Schaamte voor het bescheiden milieu

Mathieu is een meesterlijk verteller, die van zijn personages binnen de kortste keren echte mensen maakt. Hoewel Nobelprijswinnares Annie Ernaux, met haar kale, uitgebeende taal, zijn literaire heldin is, hoort zijn werk, met zijn directe, soms rauwe taalgebruik, veeleer thuis in de Amerikaanse traditie van de grote greep. Bij Mathieu geen dunne boeken, geen klinische, korte zinnen, maar een koor van personages en perspectieven, in soms lyrische taal, vol scherpe, kritische observaties.

Als lezer voel je dat Mathieu de wereld waarover hij schrijft kent. Van binnen en van buiten. Hij is geboren in Epinal, in de Vogezen, zijn moeder was boekhouder, zijn vader liftreparateur. Lang schaamde hij zich (en daarin zit de overeenkomst met Annie Ernaux) voor het bescheiden milieu waarin hij opgroeide. Tijdens zijn studie kunstgeschiedenis, zag hij drie films per dag. Daarna werkte hij als notulist, ingehuurd door bedrijven die geliquideerd werden: hij observeerde welke methoden investeerders en directies gebruikten om personeel te ontslaan, mensen zoals zijn ouders, zijn buren. Steeds observeerde hij dezelfde, wrede dramaturgie die tot een sociaal plan moest leiden, de directie aan de ene kant van de tafel en aan de andere het personeel, de wanhoop nabij.


Lees ook een interview met Nicolas Mathieu: ‘Vandaag ben je succesvol als je salaris vijf cijfers heeft en je drie keer op vakantie gaat’

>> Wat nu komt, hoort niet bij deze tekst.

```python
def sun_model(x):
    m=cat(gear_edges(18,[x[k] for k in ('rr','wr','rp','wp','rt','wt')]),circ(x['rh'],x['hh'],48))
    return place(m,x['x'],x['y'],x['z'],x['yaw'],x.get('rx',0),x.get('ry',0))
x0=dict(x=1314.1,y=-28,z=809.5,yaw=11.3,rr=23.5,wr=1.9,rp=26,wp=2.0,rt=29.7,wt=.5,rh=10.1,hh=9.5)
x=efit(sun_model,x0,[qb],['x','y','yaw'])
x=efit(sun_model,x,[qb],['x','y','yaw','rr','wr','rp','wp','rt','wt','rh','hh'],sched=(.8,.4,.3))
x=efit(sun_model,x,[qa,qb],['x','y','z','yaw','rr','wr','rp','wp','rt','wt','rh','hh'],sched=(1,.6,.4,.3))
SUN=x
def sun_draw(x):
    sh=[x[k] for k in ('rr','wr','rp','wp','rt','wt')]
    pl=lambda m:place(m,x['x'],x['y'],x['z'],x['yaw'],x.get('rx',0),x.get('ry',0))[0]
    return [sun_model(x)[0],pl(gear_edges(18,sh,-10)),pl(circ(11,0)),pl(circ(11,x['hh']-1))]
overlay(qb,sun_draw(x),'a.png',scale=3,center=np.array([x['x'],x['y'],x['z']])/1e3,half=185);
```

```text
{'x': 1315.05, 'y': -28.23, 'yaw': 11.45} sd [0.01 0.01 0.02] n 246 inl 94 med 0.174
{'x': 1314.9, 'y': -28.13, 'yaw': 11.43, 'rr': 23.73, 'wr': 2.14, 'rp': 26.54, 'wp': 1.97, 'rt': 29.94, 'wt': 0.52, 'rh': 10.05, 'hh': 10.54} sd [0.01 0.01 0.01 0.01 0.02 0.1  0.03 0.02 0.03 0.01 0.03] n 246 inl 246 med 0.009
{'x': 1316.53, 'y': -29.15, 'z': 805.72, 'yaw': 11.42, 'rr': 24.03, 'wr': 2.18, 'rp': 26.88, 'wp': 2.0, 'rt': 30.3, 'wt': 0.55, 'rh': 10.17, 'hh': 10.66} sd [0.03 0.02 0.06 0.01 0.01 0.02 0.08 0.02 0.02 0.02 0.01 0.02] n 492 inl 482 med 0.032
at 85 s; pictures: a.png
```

Schrijven doet de Goncourtwinnaar, vertelde hij een paar jaar geleden tijdens een tournee, voor de jongen die hij ooit was, de tiener die op school werd gepest en vernederd. Hij wil toegankelijk schrijven, voor iedereen die zich op een gegeven moment van zijn leven afvraagt: is dit nu alles? Schrijven is voor Mathieu de enige manier om terug te slaan tegen de deceptie en desillusie. Die woede, de motor van zijn werk, is overal voelbaar. Woede over sociale onrechtvaardigheid, over leugens en hypocrisie, over verloren dromen en lichamelijke aftakeling.

Luister tijdens het lezen van de uitstekende vertaling (of van het Franse origineel natuurlijk) vooral naar het beroemde lied van Michel Sardou, ‘Le lac de Connemara’, dat het boek zijn titel gaf en dat iedere Fransman van boven de veertig uit zijn hoofd kent. Een lied over terugverlangen naar voorbije tijden en over het leven dat gedanst moet worden. Deze nieuwe Mathieu is veel meer dan een boek over alle generaties die in de loop van jaren aan dat steeds minder witte tafellaken hebben gezeten: het is de verbeelding van de pijn bij het onherroepelijk verstrijken van de tijd, woedend én melancholiek.